Fighting the addiction to gambling
$75,000 dedicated to treat RI's gamblers
Bill Tomison
with reporting by Walt Buteau
PROVIDENCE, R.I. (WPRI) - The pull to spend your money on gambling is more high tech than ever. The technology of slot machines, card table games and more is designed to stimulate certain areas of your brain. But in Rhode Island, less than a quarter of one percent of gambling revenue is spent to treat addictive gamblers.
In most casinos or slot parlors, it's a cacophony of sound from morning till night. Sitting in front of a slot machine, it's ringing electronic bells, dinging musically as the virtual tumblers on the screen fall into place. The flashing lights -- and maybe, just maybe, coins dropping into the bin -- may actually be changing the chemistry of your brain.
Yes, casinos and the like are money makers. And they'll also encourage you to get help if you feel the gambling is controlling you.
"There's a lot of stimulation. You can play this -- once every three to five seconds, at least," said Bob Breen of the Rhode Island Hospital's Gambling Treatment Program.
It became a $100 a day hobby for Scituate resident Sandy Hall. She's a recovering gambling addict.
"I went through in excess of $40,000. Probably close to sixty," Hall said this week. [This highlights the need for monthly statements.]

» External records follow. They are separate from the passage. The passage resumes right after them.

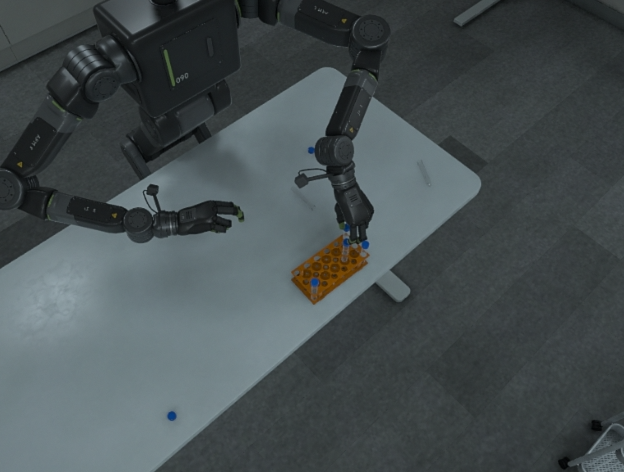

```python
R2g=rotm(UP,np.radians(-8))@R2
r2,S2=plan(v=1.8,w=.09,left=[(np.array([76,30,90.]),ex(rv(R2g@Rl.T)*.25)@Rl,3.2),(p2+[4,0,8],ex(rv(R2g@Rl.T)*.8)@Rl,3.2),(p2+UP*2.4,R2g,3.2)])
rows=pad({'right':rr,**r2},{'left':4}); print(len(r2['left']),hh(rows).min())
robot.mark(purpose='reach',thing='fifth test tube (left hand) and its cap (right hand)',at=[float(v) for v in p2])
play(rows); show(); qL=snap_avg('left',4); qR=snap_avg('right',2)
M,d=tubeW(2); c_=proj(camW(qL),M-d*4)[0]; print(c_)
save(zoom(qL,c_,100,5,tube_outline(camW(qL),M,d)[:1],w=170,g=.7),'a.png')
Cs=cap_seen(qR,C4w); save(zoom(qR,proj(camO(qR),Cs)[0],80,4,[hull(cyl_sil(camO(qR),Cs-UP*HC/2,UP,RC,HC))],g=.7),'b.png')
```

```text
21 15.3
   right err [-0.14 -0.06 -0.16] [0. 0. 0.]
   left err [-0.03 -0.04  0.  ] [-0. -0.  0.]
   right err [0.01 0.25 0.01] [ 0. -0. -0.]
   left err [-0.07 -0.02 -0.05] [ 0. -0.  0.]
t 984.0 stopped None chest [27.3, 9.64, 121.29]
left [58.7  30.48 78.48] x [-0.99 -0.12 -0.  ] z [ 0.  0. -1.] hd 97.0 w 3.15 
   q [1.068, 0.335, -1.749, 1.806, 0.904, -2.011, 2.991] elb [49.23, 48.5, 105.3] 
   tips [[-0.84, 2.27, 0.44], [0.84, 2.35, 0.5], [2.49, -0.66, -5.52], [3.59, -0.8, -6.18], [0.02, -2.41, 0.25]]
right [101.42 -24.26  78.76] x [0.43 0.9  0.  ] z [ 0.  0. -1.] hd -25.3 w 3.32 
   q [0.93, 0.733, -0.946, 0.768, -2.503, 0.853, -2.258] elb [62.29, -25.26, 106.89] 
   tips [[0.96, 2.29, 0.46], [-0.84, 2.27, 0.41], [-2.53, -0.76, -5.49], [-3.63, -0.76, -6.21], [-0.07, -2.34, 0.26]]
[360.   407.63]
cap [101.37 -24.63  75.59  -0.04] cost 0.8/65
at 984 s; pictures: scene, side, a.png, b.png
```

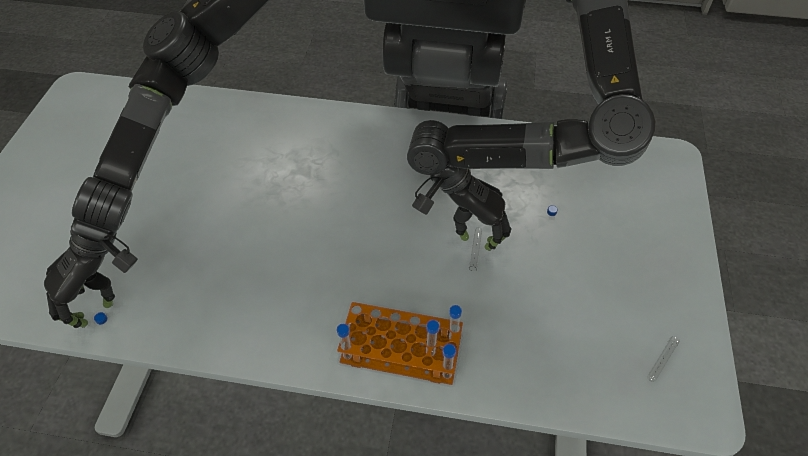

"I turned from this moral, ethical person -- into a lying, cheating, decitful [sic] manipulative person that I didn't even recognize."
Rhode Island's gambling venues will rake in hundreds of millions of dollars this year -- but the state dedicates only $75,000 for the program at Rhode Island Hospital to treat addictive gamblers in Rhode Island. And of course, that's only if they come forward, and that only happens if they or someone they know recognizes they have a problem.

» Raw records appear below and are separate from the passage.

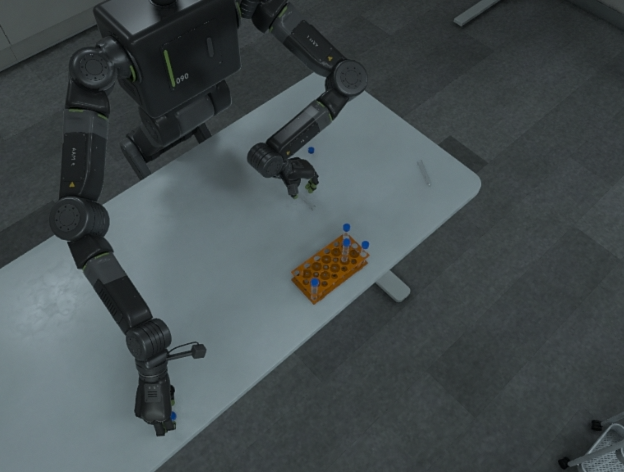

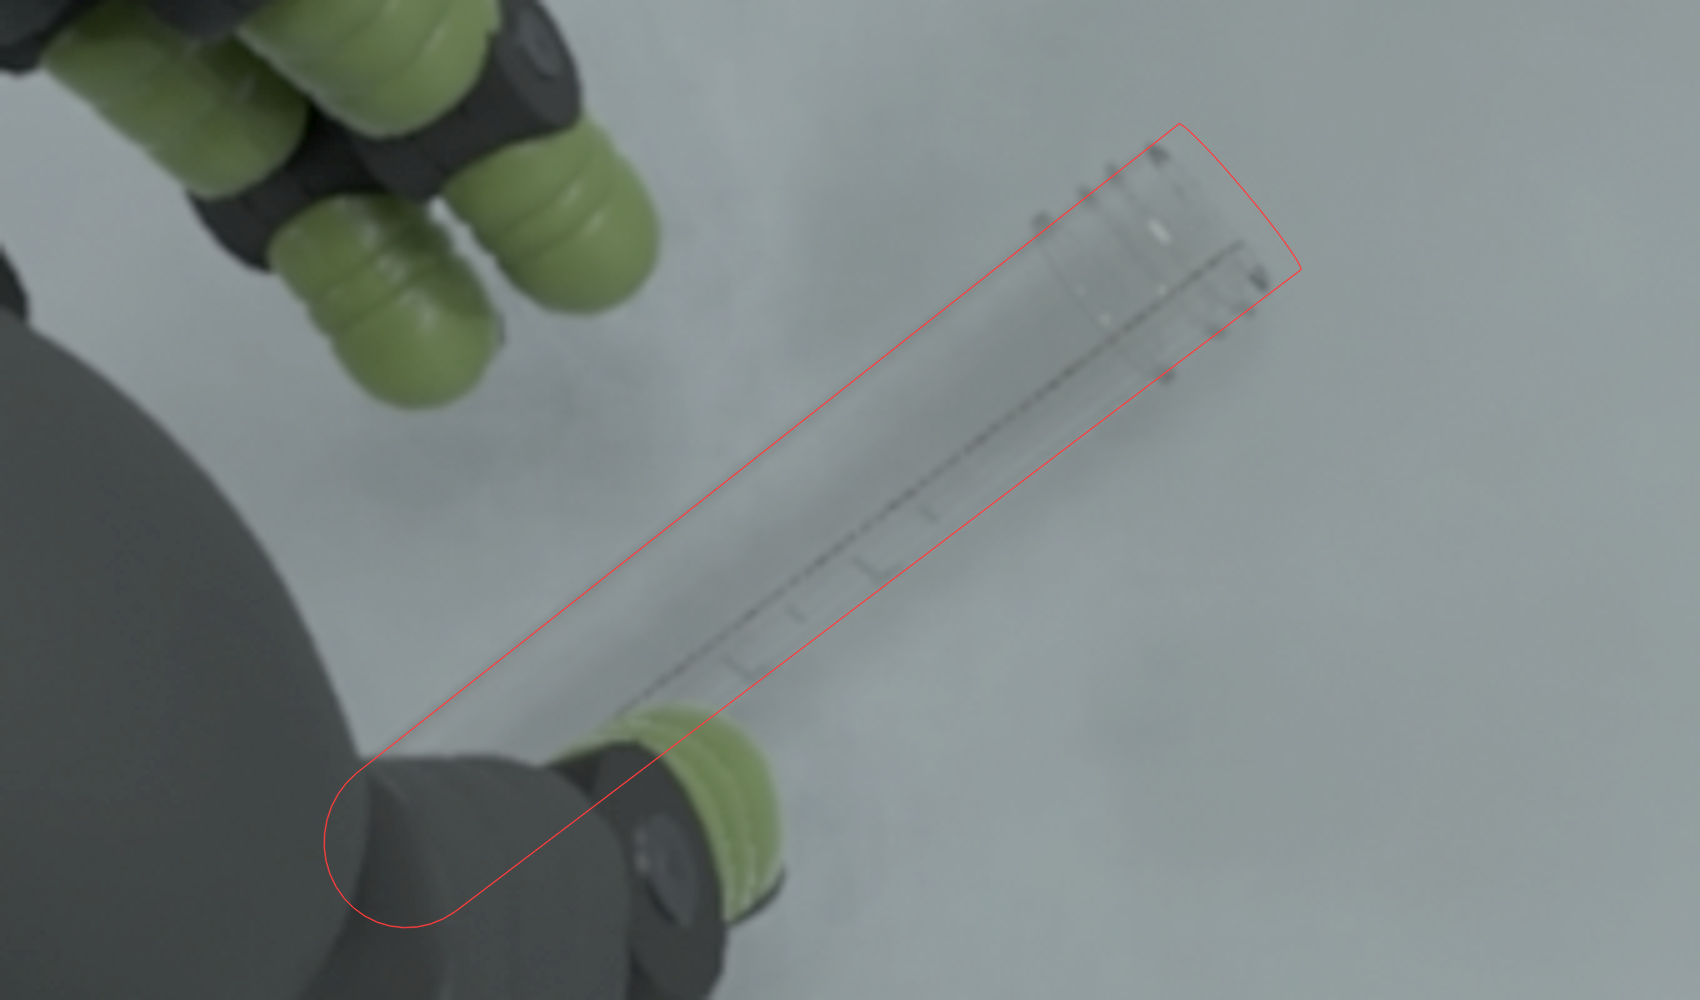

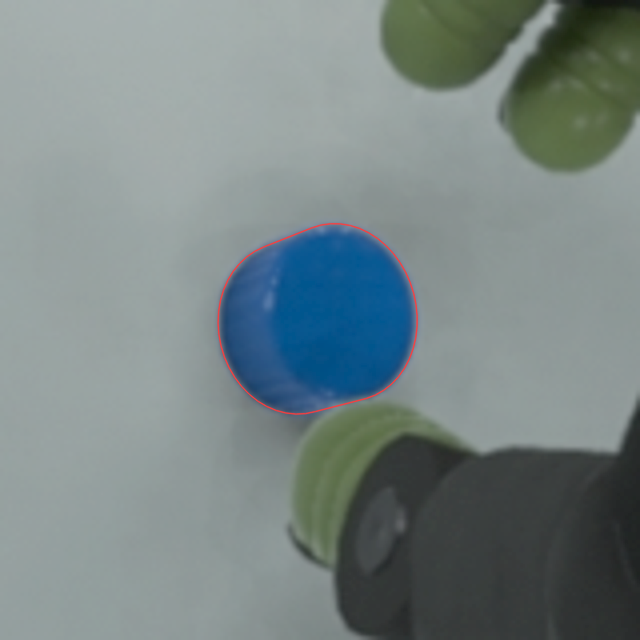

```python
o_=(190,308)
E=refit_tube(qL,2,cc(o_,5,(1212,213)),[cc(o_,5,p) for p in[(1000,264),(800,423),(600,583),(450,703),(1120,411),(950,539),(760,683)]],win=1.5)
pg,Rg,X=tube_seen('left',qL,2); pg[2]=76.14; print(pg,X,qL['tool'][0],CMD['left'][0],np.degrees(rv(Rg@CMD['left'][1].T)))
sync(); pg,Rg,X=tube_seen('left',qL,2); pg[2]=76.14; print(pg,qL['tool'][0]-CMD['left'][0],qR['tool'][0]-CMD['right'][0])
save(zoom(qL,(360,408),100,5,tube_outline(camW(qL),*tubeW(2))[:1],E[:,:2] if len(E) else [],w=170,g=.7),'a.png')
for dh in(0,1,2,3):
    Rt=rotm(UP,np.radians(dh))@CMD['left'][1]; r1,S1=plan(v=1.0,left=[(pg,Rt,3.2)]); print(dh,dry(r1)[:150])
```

"Some of the receptors in your brain -- misfire," said Hall. It's a lot like a drug, she said. "It is as addictive as cocaine and heroin."

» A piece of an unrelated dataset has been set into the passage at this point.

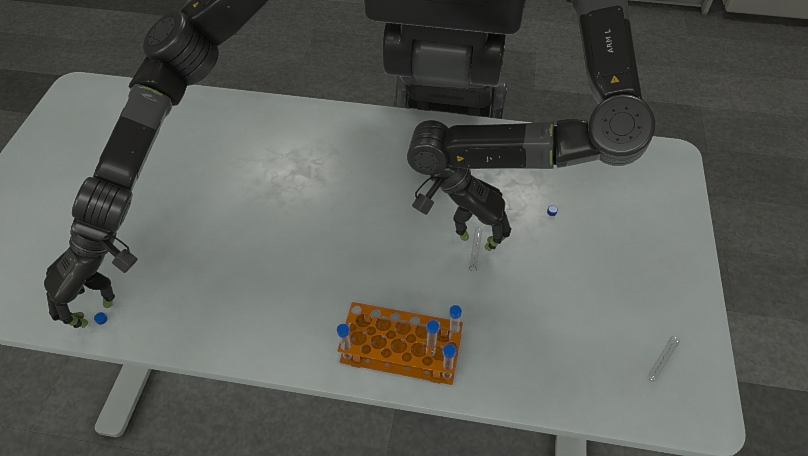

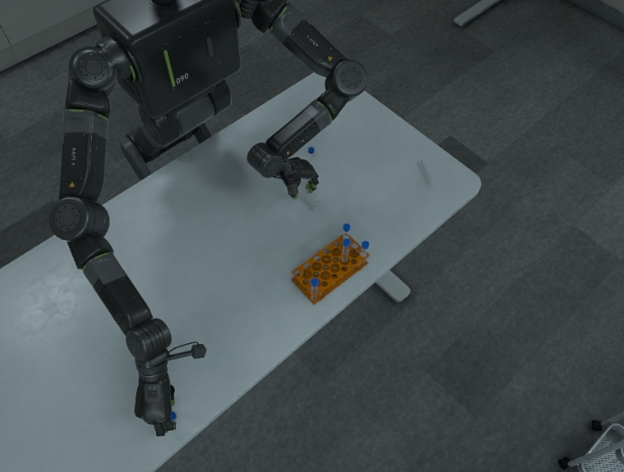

"You need to either use more of your drug -- or you need to spin the wheels on your slot machine to keep it going," added Breen.
Hall found a way to stop, but even after two years without gambling, she doesn't dare even flip a coin anymore.
"If I let this disease open up one small door, it will consume me again, and I cannot risk that because my life was horrible," said Hall.
A recent study shows while only two percent of the population gets addicted to gambling -- those addicted gamblers contribute about half the revenue to casinos. [There is no indication for the source of this study, but other studies have indicated higher rates of Gambling Addiction.]